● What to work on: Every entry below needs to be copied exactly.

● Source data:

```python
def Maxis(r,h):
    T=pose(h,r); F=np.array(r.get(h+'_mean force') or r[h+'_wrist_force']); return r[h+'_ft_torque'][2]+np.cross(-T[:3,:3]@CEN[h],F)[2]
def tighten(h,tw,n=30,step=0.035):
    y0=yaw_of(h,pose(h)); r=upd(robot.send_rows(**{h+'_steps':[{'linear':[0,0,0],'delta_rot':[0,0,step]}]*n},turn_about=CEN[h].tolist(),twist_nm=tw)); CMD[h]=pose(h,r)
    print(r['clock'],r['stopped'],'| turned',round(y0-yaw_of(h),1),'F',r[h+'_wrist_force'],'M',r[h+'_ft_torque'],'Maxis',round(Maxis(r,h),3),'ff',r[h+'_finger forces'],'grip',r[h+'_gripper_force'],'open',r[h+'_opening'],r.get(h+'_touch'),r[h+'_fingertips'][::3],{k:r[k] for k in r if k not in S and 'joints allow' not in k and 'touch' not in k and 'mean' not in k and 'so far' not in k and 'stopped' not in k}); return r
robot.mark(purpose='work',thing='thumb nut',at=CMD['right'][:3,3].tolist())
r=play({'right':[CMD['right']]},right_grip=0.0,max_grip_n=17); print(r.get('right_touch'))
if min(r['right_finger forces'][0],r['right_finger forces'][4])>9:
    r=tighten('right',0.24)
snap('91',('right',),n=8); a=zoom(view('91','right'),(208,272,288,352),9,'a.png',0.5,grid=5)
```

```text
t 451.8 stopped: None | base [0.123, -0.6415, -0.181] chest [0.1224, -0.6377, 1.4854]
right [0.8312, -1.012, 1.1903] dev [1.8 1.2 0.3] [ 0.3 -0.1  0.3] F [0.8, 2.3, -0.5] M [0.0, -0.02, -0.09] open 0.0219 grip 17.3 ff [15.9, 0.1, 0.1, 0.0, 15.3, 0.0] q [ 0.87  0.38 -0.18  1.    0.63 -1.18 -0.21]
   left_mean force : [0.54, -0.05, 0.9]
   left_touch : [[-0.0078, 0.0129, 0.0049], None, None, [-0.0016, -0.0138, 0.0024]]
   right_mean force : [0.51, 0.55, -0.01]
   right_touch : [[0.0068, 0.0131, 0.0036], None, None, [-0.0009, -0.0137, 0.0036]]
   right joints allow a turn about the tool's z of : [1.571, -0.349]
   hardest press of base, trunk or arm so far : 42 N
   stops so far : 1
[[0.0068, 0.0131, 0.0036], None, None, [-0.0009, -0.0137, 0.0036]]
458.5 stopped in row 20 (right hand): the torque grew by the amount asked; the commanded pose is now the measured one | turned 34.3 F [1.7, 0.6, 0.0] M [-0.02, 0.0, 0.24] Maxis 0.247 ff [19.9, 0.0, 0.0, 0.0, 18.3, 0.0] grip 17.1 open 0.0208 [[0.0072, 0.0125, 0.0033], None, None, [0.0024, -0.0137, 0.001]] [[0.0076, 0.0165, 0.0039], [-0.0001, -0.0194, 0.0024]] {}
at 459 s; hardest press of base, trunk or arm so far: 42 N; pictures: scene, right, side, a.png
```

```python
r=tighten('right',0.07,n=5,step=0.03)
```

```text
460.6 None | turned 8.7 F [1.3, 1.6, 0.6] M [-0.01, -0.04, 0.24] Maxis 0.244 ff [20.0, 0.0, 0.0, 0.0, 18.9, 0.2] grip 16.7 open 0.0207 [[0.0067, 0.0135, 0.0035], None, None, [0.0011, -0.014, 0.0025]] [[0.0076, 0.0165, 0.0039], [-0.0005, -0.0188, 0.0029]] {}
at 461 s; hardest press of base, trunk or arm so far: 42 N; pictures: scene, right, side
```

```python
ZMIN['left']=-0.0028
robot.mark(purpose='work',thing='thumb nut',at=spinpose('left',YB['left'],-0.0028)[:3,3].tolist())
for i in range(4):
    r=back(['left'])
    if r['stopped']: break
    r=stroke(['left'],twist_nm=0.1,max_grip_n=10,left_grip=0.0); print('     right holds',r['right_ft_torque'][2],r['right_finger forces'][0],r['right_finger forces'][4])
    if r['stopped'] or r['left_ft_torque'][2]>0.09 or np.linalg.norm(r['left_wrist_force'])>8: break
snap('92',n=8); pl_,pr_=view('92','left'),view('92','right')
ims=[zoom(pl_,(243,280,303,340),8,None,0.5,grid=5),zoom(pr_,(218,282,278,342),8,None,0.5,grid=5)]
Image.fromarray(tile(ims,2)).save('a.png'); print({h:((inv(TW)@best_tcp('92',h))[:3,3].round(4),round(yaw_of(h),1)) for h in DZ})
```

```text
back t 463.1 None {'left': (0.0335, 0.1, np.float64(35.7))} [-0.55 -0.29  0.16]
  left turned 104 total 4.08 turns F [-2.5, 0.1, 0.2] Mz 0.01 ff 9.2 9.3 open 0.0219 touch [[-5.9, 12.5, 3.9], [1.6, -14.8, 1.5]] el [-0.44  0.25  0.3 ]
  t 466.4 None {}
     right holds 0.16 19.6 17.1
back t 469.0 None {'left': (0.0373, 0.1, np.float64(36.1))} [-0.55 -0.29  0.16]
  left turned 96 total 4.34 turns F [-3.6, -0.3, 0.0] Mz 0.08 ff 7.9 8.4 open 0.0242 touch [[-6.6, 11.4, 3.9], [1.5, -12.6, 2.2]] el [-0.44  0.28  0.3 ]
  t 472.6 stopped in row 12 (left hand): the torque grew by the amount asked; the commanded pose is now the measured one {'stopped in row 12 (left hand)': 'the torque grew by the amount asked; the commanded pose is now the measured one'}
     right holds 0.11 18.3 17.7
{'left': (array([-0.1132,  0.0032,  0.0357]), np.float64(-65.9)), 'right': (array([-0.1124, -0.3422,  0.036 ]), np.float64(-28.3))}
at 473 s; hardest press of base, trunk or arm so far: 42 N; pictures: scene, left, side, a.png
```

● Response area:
```python
def Maxis(r,h):
    T=pose(h,r); F=np.array(r.get(h+'_mean force') or r[h+'_wrist_force']); return r[h+'_ft_torque'][2]+np.cross(-T[:3,:3]@CEN[h],F)[2]
def tighten(h,tw,n=30,step=0.035):
    y0=yaw_of(h,pose(h)); r=upd(robot.send_rows(**{h+'_steps':[{'linear':[0,0,0],'delta_rot':[0,0,step]}]*n},turn_about=CEN[h].tolist(),twist_nm=tw)); CMD[h]=pose(h,r)
    print(r['clock'],r['stopped'],'| turned',round(y0-yaw_of(h),1),'F',r[h+'_wrist_force'],'M',r[h+'_ft_torque'],'Maxis',round(Maxis(r,h),3),'ff',r[h+'_finger forces'],'grip',r[h+'_gripper_force'],'open',r[h+'_opening'],r.get(h+'_touch'),r[h+'_fingertips'][::3],{k:r[k] for k in r if k not in S and 'joints allow' not in k and 'touch' not in k and 'mean' not in k and 'so far' not in k and 'stopped' not in k}); return r
robot.mark(purpose='work',thing='thumb nut',at=CMD['right'][:3,3].tolist())
r=play({'right':[CMD['right']]},right_grip=0.0,max_grip_n=17); print(r.get('right_touch'))
if min(r['right_finger forces'][0],r['right_finger forces'][4])>9:
    r=tighten('right',0.24)
snap('91',('right',),n=8); a=zoom(view('91','right'),(208,272,288,352),9,'a.png',0.5,grid=5)
```

```text
t 451.8 stopped: None | base [0.123, -0.6415, -0.181] chest [0.1224, -0.6377, 1.4854]
right [0.8312, -1.012, 1.1903] dev [1.8 1.2 0.3] [ 0.3 -0.1  0.3] F [0.8, 2.3, -0.5] M [0.0, -0.02, -0.09] open 0.0219 grip 17.3 ff [15.9, 0.1, 0.1, 0.0, 15.3, 0.0] q [ 0.87  0.38 -0.18  1.    0.63 -1.18 -0.21]
   left_mean force : [0.54, -0.05, 0.9]
   left_touch : [[-0.0078, 0.0129, 0.0049], None, None, [-0.0016, -0.0138, 0.0024]]
   right_mean force : [0.51, 0.55, -0.01]
   right_touch : [[0.0068, 0.0131, 0.0036], None, None, [-0.0009, -0.0137, 0.0036]]
   right joints allow a turn about the tool's z of : [1.571, -0.349]
   hardest press of base, trunk or arm so far : 42 N
   stops so far : 1
[[0.0068, 0.0131, 0.0036], None, None, [-0.0009, -0.0137, 0.0036]]
458.5 stopped in row 20 (right hand): the torque grew by the amount asked; the commanded pose is now the measured one | turned 34.3 F [1.7, 0.6, 0.0] M [-0.02, 0.0, 0.24] Maxis 0.247 ff [19.9, 0.0, 0.0, 0.0, 18.3, 0.0] grip 17.1 open 0.0208 [[0.0072, 0.0125, 0.0033], None, None, [0.0024, -0.0137, 0.001]] [[0.0076, 0.0165, 0.0039], [-0.0001, -0.0194, 0.0024]] {}
at 459 s; hardest press of base, trunk or arm so far: 42 N; pictures: scene, right, side, a.png
```

```python
r=tighten('right',0.07,n=5,step=0.03)
```

```text
460.6 None | turned 8.7 F [1.3, 1.6, 0.6] M [-0.01, -0.04, 0.24] Maxis 0.244 ff [20.0, 0.0, 0.0, 0.0, 18.9, 0.2] grip 16.7 open 0.0207 [[0.0067, 0.0135, 0.0035], None, None, [0.0011, -0.014, 0.0025]] [[0.0076, 0.0165, 0.0039], [-0.0005, -0.0188, 0.0029]] {}
at 461 s; hardest press of base, trunk or arm so far: 42 N; pictures: scene, right, side
```

```python
ZMIN['left']=-0.0028
robot.mark(purpose='work',thing='thumb nut',at=spinpose('left',YB['left'],-0.0028)[:3,3].tolist())
for i in range(4):
    r=back(['left'])
    if r['stopped']: break
    r=stroke(['left'],twist_nm=0.1,max_grip_n=10,left_grip=0.0); print('     right holds',r['right_ft_torque'][2],r['right_finger forces'][0],r['right_finger forces'][4])
    if r['stopped'] or r['left_ft_torque'][2]>0.09 or np.linalg.norm(r['left_wrist_force'])>8: break
snap('92',n=8); pl_,pr_=view('92','left'),view('92','right')
ims=[zoom(pl_,(243,280,303,340),8,None,0.5,grid=5),zoom(pr_,(218,282,278,342),8,None,0.5,grid=5)]
Image.fromarray(tile(ims,2)).save('a.png'); print({h:((inv(TW)@best_tcp('92',h))[:3,3].round(4),round(yaw_of(h),1)) for h in DZ})
```

```text
back t 463.1 None {'left': (0.0335, 0.1, np.float64(35.7))} [-0.55 -0.29  0.16]
  left turned 104 total 4.08 turns F [-2.5, 0.1, 0.2] Mz 0.01 ff 9.2 9.3 open 0.0219 touch [[-5.9, 12.5, 3.9], [1.6, -14.8, 1.5]] el [-0.44  0.25  0.3 ]
  t 466.4 None {}
     right holds 0.16 19.6 17.1
back t 469.0 None {'left': (0.0373, 0.1, np.float64(36.1))} [-0.55 -0.29  0.16]
  left turned 96 total 4.34 turns F [-3.6, -0.3, 0.0] Mz 0.08 ff 7.9 8.4 open 0.0242 touch [[-6.6, 11.4, 3.9], [1.5, -12.6, 2.2]] el [-0.44  0.28  0.3 ]
  t 472.6 stopped in row 12 (left hand): the torque grew by the amount asked; the commanded pose is now the measured one {'stopped in row 12 (left hand)': 'the torque grew by the amount asked; the commanded pose is now the measured one'}
     right holds 0.11 18.3 17.7
{'left': (array([-0.1132,  0.0032,  0.0357]), np.float64(-65.9)), 'right': (array([-0.1124, -0.3422,  0.036 ]), np.float64(-28.3))}
at 473 s; hardest press of base, trunk or arm so far: 42 N; pictures: scene, left, side, a.png
```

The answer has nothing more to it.